Receiving check point

What’s the checkpoint be at the time of received materials?
plz tell me
thnku

Please find below important aspects to be checked when receiving the raw materials, intermediates etc. required for manufacturing of pharmaceutical finished products and APIs / Intermediates,
Reference: Eudralex, Volume-4 EU GMP, Part 1,Chapter 5: Production

5.3 All incoming materials should be checked to ensure that the consignment corresponds
to the order. Containers should be cleaned where necessary and labelled with the
prescribed data.
5.4 Damage to containers and any other problem which might adversely affect the quality
of a material should be investigated, recorded and reported to the Quality Control
Department.
5.5 Incoming materials and finished products should be physically or administratively
quarantined immediately after receipt or processing, until they have been released for
use or distribution.
5.6 Intermediate and bulk products purchased as such should be handled on receipt as
though they were starting materials.
5.7 All materials and products should be stored under the appropriate conditions established
by the manufacturer and in an orderly fashion to permit batch segregation and stock
rotation.
5.8 Checks on yields, and reconciliation of quantities, should be carried out as necessary to
ensure that there are no discrepancies outside acceptable limits.

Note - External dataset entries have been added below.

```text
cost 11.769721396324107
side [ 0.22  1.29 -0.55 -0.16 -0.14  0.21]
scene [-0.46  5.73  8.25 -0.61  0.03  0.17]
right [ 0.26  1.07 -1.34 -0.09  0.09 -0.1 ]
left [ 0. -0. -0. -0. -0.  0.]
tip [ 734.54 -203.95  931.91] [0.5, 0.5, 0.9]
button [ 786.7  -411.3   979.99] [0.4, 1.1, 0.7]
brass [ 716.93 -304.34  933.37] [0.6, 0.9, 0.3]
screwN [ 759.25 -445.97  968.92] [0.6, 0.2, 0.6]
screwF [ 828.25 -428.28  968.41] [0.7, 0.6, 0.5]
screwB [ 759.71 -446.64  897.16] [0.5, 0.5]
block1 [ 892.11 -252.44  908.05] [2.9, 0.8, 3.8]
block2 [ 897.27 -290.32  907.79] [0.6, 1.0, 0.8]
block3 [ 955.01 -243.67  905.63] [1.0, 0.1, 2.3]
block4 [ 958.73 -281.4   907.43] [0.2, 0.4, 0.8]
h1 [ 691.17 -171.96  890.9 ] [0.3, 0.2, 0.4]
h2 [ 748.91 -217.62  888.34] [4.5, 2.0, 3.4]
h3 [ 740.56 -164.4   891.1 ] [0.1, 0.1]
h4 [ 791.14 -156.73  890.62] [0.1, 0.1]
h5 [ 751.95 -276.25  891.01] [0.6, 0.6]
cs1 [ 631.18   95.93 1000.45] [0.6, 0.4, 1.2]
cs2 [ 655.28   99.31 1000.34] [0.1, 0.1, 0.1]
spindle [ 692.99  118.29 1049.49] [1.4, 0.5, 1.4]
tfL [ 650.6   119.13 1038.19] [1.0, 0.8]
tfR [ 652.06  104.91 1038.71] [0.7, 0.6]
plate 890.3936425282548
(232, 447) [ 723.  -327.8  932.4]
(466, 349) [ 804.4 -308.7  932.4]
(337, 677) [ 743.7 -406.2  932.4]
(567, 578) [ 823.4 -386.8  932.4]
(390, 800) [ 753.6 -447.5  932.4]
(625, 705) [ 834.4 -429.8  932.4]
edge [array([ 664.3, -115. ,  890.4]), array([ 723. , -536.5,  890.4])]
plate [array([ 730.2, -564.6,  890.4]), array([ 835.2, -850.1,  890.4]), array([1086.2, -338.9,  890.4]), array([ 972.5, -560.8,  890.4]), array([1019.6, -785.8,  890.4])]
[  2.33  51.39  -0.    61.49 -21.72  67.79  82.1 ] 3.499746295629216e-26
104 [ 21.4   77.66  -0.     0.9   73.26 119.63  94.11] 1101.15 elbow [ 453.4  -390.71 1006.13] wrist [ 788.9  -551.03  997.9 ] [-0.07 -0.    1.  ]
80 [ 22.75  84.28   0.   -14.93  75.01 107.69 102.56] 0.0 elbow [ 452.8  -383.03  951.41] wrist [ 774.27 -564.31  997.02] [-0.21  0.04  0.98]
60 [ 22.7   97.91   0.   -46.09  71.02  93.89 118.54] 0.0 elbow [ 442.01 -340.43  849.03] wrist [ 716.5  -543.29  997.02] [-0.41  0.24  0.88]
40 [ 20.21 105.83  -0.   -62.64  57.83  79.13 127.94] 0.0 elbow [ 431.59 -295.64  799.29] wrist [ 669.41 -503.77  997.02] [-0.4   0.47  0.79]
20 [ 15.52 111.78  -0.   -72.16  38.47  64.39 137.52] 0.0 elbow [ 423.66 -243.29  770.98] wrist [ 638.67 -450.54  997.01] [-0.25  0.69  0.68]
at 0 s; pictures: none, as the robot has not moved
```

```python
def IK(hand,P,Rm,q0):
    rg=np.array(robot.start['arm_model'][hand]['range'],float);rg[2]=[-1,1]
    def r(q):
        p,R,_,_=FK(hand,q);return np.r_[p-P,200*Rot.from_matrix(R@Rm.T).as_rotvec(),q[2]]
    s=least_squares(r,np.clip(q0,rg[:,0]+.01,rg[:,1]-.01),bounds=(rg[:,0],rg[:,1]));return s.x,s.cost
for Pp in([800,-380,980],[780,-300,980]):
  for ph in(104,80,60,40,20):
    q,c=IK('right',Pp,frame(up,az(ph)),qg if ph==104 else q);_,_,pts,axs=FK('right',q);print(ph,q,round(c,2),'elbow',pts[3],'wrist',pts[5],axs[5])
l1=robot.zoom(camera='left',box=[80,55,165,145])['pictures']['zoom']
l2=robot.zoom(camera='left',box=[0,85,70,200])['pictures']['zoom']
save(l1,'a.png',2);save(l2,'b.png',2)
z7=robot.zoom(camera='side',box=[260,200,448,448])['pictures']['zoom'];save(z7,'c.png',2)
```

Reference:- GOOD MANUFACTURING PRACTICE GUIDE FOR
ACTIVE PHARMACEUTICAL INGREDIENTS- ICH- Q7

7.2 Receipt and Quarantine
7.20 Upon receipt and before acceptance, each container or grouping of containers of
materials should be examined visually for correct labelling (including correlation
between the name used by the supplier and the in-house name, if these are
different), container damage, broken seals and evidence of tampering or
contamination. Materials should be held under quarantine until they have been
sampled, examined or tested as appropriate, and released for use.
7.21 Before incoming materials are mixed with existing stocks (e.g., solvents or stocks in
silos), they should be identified as correct, tested, if appropriate, and released.
Procedures should be available to prevent discharging incoming materials wrongly
into the existing stock.
7.22 If bulk deliveries are made in non-dedicated tankers, there should be the assurance of
no cross-contamination from the tanker. Means of providing this assurance could
include one or more of the following:
 certificate of cleaning
 testing for trace impurities
 audit of the supplier.
7.23 Large storage containers, and their attendant manifolds, filling and discharge lines
should be appropriately identified.
7.24 Each container or grouping of containers (batches) of materials should be assigned
and identified with a distinctive code, batch, or receipt number. This number
should be used in recording the disposition of each batch. A system should be in
place to identify the status of each batch.